Je crois que nous venons de vivre une période un peu conflictuelle, un peu délicate qui a quand même eu un grand mérite, c'est de réintroduire dans l'opinion publique, dans la société, un vrai débat - j'espère qu'il n'est pas achevé - sur la place de la recherche dans notre société.

C'est une avancée considérable qu'un certain nombre d'entre nous attendions depuis longtemps.

Je voudrais dire aussi - et c'est la raison pour laquelle je suis très heureux de la réponse de M. Derville, qu'une des caractéristiques de notre outil économique, dans l'agroalimentaire, c'est que c'est un outil économique qui est fondé essentiellement sur des petites et moyennes entreprises et que ces petites et moyennes entreprises n'auront aucune possibilité de participer à la nécessaire course à l'innovation si elles ne peuvent pas avoir des interlocuteurs qui sont des interlocuteurs de caractère public.

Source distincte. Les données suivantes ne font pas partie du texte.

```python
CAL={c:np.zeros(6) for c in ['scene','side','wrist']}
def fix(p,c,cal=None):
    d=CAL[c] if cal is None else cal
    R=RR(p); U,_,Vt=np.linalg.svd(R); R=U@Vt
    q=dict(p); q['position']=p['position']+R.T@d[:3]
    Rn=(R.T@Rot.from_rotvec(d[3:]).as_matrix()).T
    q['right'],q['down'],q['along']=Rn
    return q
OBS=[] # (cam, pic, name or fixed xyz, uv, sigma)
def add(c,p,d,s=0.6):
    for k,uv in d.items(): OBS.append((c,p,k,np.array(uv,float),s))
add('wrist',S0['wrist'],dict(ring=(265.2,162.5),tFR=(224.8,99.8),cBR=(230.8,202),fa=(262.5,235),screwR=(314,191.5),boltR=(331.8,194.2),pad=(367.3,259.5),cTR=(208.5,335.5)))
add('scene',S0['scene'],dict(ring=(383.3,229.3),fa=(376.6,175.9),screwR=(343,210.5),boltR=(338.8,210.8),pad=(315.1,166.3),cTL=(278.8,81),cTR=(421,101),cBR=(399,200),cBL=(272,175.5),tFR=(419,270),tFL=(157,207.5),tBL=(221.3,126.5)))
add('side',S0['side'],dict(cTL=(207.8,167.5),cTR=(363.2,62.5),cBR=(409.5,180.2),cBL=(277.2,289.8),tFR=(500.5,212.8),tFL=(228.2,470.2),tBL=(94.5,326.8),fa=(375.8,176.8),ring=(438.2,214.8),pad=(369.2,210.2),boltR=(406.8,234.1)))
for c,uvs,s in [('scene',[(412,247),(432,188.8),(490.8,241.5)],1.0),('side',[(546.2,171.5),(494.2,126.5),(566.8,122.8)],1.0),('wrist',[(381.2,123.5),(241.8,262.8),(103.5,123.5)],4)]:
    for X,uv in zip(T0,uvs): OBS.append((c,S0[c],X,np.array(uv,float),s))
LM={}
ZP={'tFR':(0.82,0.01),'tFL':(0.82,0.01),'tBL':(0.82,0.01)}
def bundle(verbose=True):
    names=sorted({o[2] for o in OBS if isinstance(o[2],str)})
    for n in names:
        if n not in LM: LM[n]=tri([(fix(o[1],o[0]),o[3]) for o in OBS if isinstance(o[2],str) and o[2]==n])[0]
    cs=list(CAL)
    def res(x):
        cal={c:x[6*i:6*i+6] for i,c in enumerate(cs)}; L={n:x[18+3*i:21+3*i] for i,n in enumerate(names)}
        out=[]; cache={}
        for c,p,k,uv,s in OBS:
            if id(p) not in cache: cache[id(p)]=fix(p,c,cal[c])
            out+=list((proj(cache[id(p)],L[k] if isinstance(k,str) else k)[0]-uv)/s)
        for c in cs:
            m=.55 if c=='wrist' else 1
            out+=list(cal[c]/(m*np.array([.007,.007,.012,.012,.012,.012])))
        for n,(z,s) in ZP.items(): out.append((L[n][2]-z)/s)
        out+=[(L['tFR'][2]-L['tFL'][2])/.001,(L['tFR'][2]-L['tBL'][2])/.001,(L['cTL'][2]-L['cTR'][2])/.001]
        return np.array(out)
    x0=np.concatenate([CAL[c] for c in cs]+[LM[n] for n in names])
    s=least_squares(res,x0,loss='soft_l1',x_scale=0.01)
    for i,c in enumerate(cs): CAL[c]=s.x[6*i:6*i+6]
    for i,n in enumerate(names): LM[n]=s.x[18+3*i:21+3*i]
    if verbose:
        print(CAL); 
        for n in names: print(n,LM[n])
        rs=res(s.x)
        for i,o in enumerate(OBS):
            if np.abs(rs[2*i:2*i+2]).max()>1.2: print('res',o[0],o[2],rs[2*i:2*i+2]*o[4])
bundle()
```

D'autre part, on est, à ma connaissance, le seul pays où on est capable de passer des mois à opposer la recherche fondamentale et la recherche appliquée, la recherche du public et la recherche du privé.

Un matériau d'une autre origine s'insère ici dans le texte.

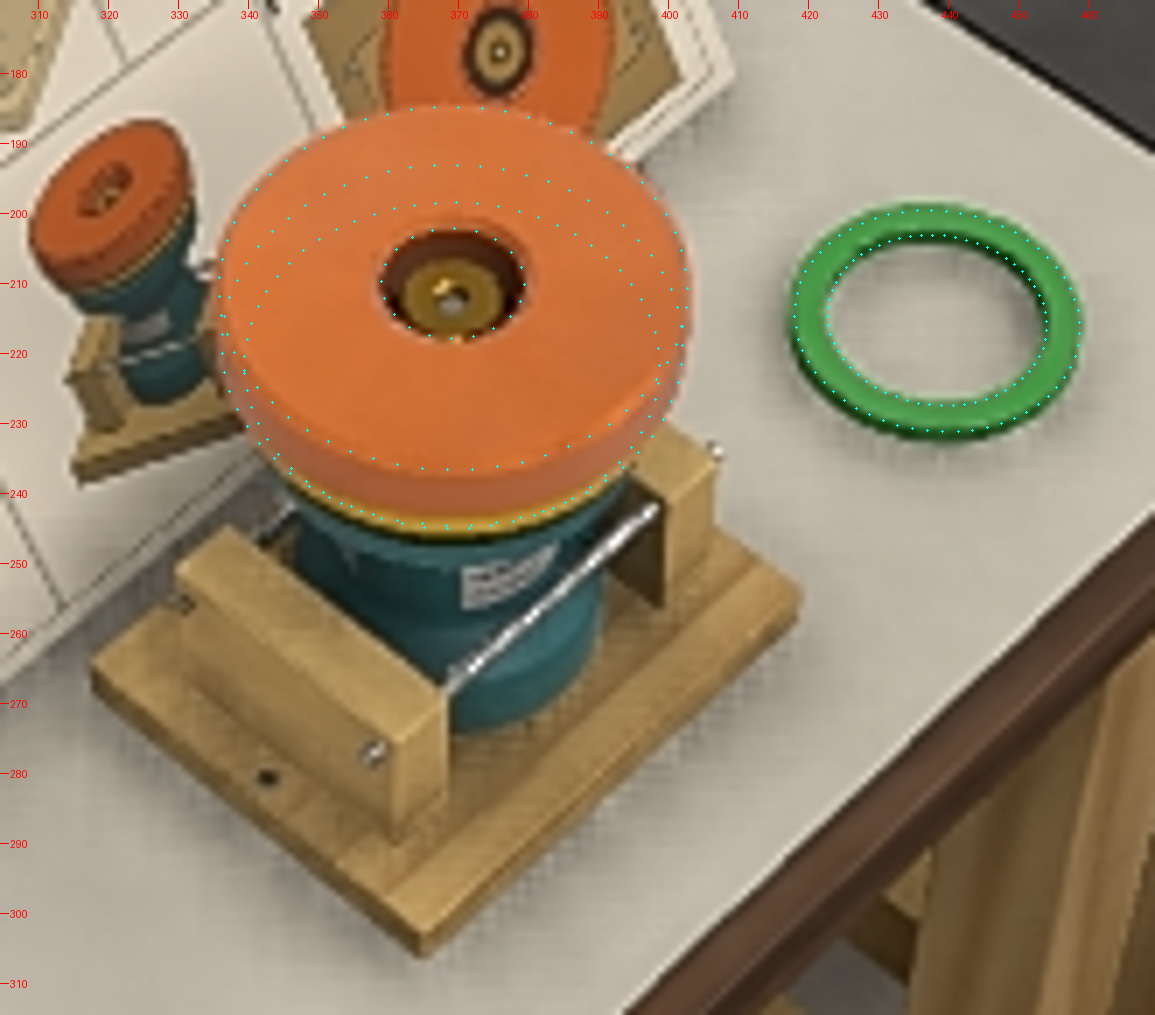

Pour reprendre aussi l'expression de M. Derville, quand on passe quelques semaines aux États-Unis ou dans n'importe quelle grande nation industrielle, on s'aperçoit que, naturellement, on travaille en partenariat et que naturellement, on ne peut pas attendre, sauf exception, que la recherche privée s'engage sur de la recherche fondamentale, dont les résultats sont incertains, et ne peuvent être estimés que sur 10 ou 15 ans, et que là, naturellement, c'est l'investissement public qui doit s'engager, mais qu'il y a une complémentarité parce qu'on n'imagine pas durablement une recherche fondamentale qui ne soit pas connectée à une recherche appliquée.

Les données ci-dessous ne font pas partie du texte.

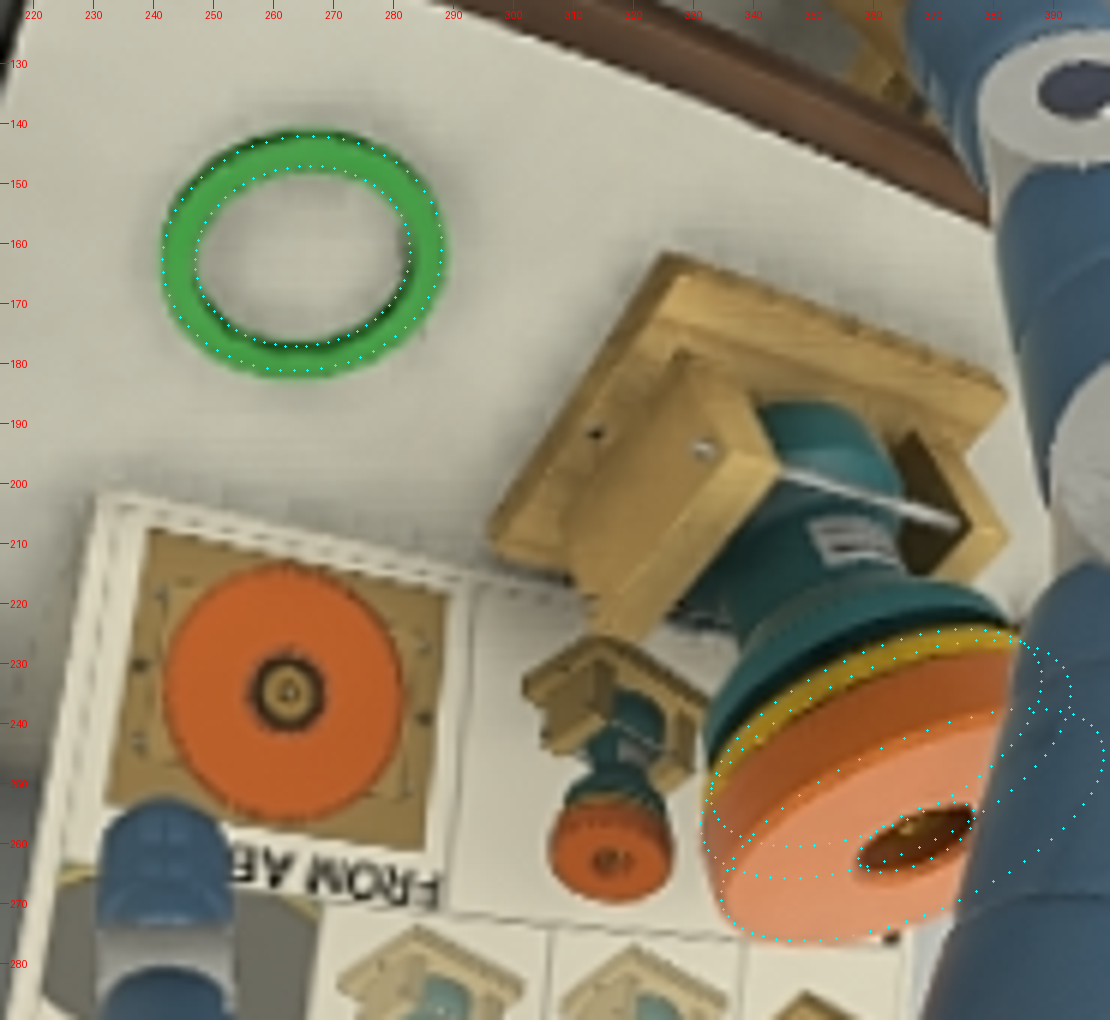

M. Gérard Pascal - Si vous me donnez trente secondes, je voudrais aussi dire que la pluridisciplinarité , on en a fait une démonstration au cours de cette table ronde, existe déjà : il y a des microbiologistes, des technologues, des nutritionnistes, des toxicologues qui, de plus en plus, vont utiliser des outils communs, ce qui va rapprocher toutes ces communautés. Quand je dis outils communs, du moins issus de la génomique, et puis les progrès de la physico-chimie puisqu'on a parlé de l'analyse physico-chimique. Tout cela, ce sont des outils qui vont être utilisés de plus en plus par les uns et les autres et qui, me semble-t-il, au niveau scientifique, vont permettre une meilleure intégration des différents maillons de la chaîne alimentaire.

M. Claude Saunier - Un dernier mot : introduisez dans la multidisciplinarité les sciences humaines et sociales car cela me semble être, notamment dans le domaine alimentaire, indispensable. La séance est suspendue.

( La séance est suspendue à 13h10 ).